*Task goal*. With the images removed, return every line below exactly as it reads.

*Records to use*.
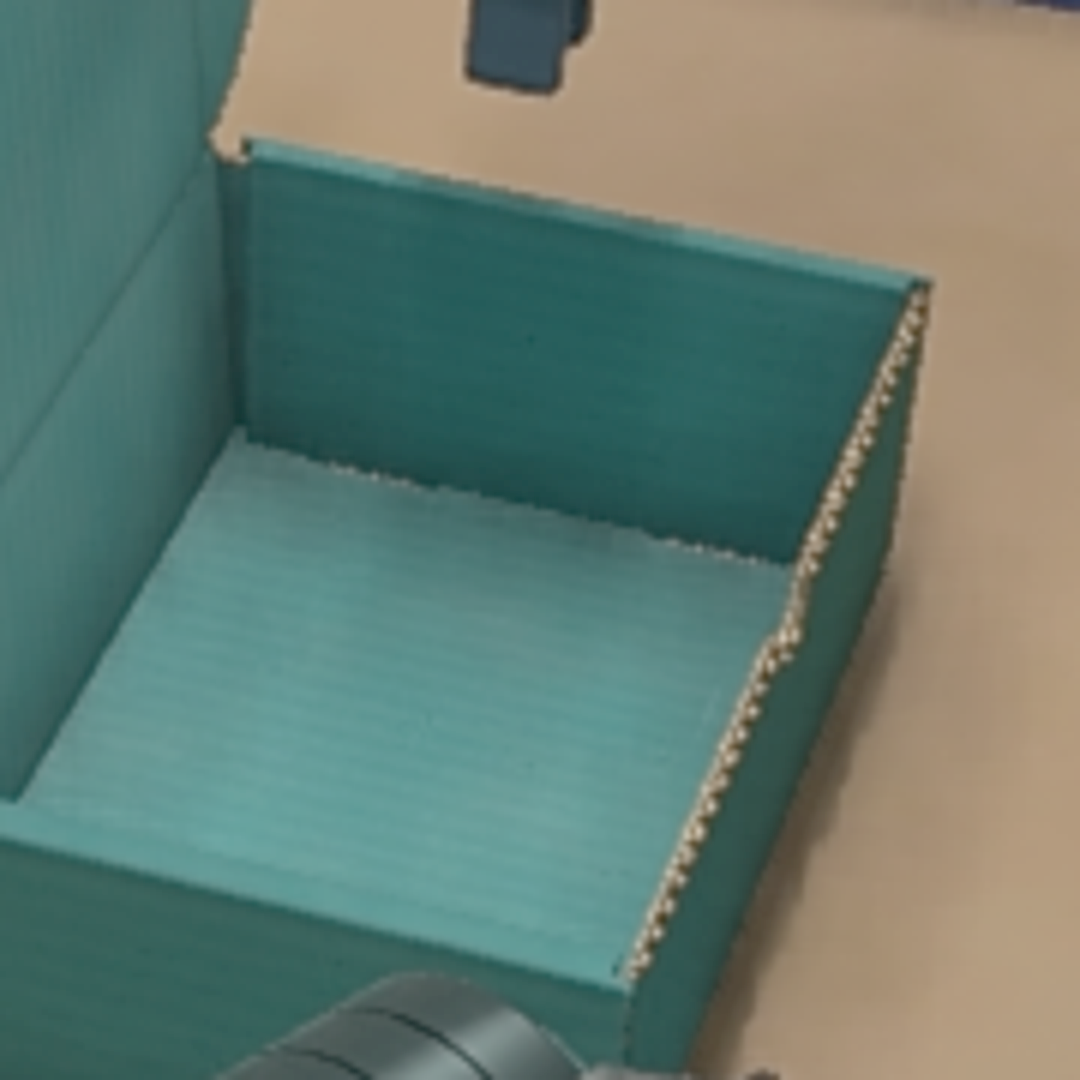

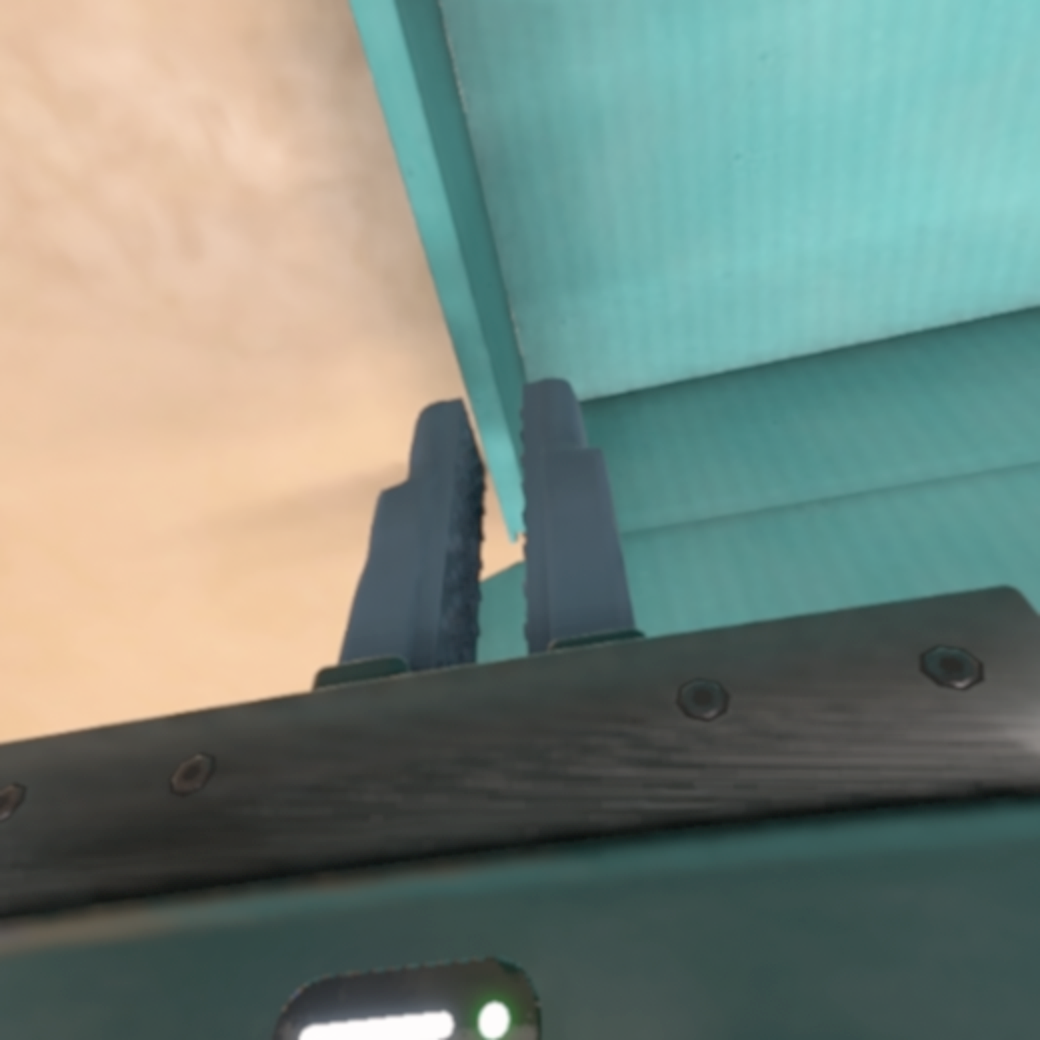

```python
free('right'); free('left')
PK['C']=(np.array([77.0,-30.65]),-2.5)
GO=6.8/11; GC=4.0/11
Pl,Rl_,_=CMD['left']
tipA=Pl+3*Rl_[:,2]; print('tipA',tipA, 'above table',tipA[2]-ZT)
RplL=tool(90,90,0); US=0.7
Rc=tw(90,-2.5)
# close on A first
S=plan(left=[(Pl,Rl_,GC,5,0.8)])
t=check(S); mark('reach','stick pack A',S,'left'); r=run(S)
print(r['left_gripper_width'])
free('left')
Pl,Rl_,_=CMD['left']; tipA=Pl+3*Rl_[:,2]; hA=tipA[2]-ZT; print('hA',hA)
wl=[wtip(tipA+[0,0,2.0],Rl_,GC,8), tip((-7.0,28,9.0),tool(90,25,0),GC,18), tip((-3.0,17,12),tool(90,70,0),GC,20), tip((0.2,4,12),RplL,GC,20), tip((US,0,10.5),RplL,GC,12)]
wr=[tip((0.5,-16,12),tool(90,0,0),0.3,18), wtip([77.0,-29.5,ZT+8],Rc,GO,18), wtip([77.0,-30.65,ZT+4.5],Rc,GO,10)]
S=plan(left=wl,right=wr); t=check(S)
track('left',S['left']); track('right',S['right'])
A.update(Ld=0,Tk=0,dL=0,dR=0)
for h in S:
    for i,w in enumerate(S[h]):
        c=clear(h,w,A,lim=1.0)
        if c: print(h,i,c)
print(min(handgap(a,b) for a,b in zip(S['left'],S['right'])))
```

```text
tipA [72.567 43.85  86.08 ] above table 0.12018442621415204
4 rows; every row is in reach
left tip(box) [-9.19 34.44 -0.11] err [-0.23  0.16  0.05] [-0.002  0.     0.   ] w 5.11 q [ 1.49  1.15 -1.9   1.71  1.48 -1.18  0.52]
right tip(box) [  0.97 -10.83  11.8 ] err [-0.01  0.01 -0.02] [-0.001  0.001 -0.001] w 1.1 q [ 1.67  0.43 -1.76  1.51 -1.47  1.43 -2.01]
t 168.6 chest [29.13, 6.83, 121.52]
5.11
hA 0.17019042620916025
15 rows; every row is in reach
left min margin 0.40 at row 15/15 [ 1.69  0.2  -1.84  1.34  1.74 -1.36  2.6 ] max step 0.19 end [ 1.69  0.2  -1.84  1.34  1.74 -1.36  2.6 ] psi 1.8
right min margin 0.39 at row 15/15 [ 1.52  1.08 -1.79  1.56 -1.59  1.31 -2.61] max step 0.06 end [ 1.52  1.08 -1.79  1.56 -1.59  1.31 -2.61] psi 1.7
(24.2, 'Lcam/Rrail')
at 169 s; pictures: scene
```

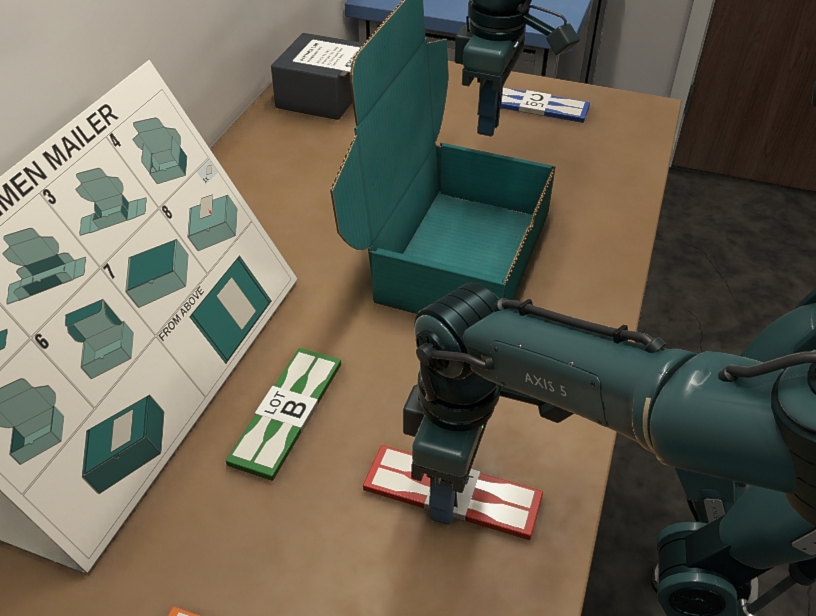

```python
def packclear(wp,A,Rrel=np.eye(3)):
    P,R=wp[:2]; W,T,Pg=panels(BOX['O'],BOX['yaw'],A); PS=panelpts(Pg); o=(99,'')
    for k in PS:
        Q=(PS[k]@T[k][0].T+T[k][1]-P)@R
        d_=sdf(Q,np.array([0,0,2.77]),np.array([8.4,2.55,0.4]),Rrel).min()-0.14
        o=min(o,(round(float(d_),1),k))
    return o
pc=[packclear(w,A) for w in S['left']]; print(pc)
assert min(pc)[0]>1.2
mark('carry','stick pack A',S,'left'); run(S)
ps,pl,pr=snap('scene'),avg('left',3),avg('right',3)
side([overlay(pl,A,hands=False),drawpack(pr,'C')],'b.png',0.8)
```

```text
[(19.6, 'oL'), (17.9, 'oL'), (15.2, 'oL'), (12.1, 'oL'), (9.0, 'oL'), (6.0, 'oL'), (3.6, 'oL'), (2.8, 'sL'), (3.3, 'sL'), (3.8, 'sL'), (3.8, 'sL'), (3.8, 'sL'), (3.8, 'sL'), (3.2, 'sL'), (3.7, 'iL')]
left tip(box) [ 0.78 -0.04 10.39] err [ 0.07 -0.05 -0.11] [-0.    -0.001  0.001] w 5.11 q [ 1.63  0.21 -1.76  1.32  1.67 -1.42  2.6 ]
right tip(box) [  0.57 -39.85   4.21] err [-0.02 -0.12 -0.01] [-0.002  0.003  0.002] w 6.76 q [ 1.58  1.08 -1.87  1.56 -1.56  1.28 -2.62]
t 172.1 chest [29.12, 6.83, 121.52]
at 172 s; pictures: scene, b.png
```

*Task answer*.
```python
free('right'); free('left')
PK['C']=(np.array([77.0,-30.65]),-2.5)
GO=6.8/11; GC=4.0/11
Pl,Rl_,_=CMD['left']
tipA=Pl+3*Rl_[:,2]; print('tipA',tipA, 'above table',tipA[2]-ZT)
RplL=tool(90,90,0); US=0.7
Rc=tw(90,-2.5)
# close on A first
S=plan(left=[(Pl,Rl_,GC,5,0.8)])
t=check(S); mark('reach','stick pack A',S,'left'); r=run(S)
print(r['left_gripper_width'])
free('left')
Pl,Rl_,_=CMD['left']; tipA=Pl+3*Rl_[:,2]; hA=tipA[2]-ZT; print('hA',hA)
wl=[wtip(tipA+[0,0,2.0],Rl_,GC,8), tip((-7.0,28,9.0),tool(90,25,0),GC,18), tip((-3.0,17,12),tool(90,70,0),GC,20), tip((0.2,4,12),RplL,GC,20), tip((US,0,10.5),RplL,GC,12)]
wr=[tip((0.5,-16,12),tool(90,0,0),0.3,18), wtip([77.0,-29.5,ZT+8],Rc,GO,18), wtip([77.0,-30.65,ZT+4.5],Rc,GO,10)]
S=plan(left=wl,right=wr); t=check(S)
track('left',S['left']); track('right',S['right'])
A.update(Ld=0,Tk=0,dL=0,dR=0)
for h in S:
    for i,w in enumerate(S[h]):
        c=clear(h,w,A,lim=1.0)
        if c: print(h,i,c)
print(min(handgap(a,b) for a,b in zip(S['left'],S['right'])))
```

```text
tipA [72.567 43.85  86.08 ] above table 0.12018442621415204
4 rows; every row is in reach
left tip(box) [-9.19 34.44 -0.11] err [-0.23  0.16  0.05] [-0.002  0.     0.   ] w 5.11 q [ 1.49  1.15 -1.9   1.71  1.48 -1.18  0.52]
right tip(box) [  0.97 -10.83  11.8 ] err [-0.01  0.01 -0.02] [-0.001  0.001 -0.001] w 1.1 q [ 1.67  0.43 -1.76  1.51 -1.47  1.43 -2.01]
t 168.6 chest [29.13, 6.83, 121.52]
5.11
hA 0.17019042620916025
15 rows; every row is in reach
left min margin 0.40 at row 15/15 [ 1.69  0.2  -1.84  1.34  1.74 -1.36  2.6 ] max step 0.19 end [ 1.69  0.2  -1.84  1.34  1.74 -1.36  2.6 ] psi 1.8
right min margin 0.39 at row 15/15 [ 1.52  1.08 -1.79  1.56 -1.59  1.31 -2.61] max step 0.06 end [ 1.52  1.08 -1.79  1.56 -1.59  1.31 -2.61] psi 1.7
(24.2, 'Lcam/Rrail')
at 169 s; pictures: scene
```


```python
def packclear(wp,A,Rrel=np.eye(3)):
    P,R=wp[:2]; W,T,Pg=panels(BOX['O'],BOX['yaw'],A); PS=panelpts(Pg); o=(99,'')
    for k in PS:
        Q=(PS[k]@T[k][0].T+T[k][1]-P)@R
        d_=sdf(Q,np.array([0,0,2.77]),np.array([8.4,2.55,0.4]),Rrel).min()-0.14
        o=min(o,(round(float(d_),1),k))
    return o
pc=[packclear(w,A) for w in S['left']]; print(pc)
assert min(pc)[0]>1.2
mark('carry','stick pack A',S,'left'); run(S)
ps,pl,pr=snap('scene'),avg('left',3),avg('right',3)
side([overlay(pl,A,hands=False),drawpack(pr,'C')],'b.png',0.8)
```

```text
[(19.6, 'oL'), (17.9, 'oL'), (15.2, 'oL'), (12.1, 'oL'), (9.0, 'oL'), (6.0, 'oL'), (3.6, 'oL'), (2.8, 'sL'), (3.3, 'sL'), (3.8, 'sL'), (3.8, 'sL'), (3.8, 'sL'), (3.8, 'sL'), (3.2, 'sL'), (3.7, 'iL')]
left tip(box) [ 0.78 -0.04 10.39] err [ 0.07 -0.05 -0.11] [-0.    -0.001  0.001] w 5.11 q [ 1.63  0.21 -1.76  1.32  1.67 -1.42  2.6 ]
right tip(box) [  0.57 -39.85   4.21] err [-0.02 -0.12 -0.01] [-0.002  0.003  0.002] w 6.76 q [ 1.58  1.08 -1.87  1.56 -1.56  1.28 -2.62]
t 172.1 chest [29.12, 6.83, 121.52]
at 172 s; pictures: scene, b.png
```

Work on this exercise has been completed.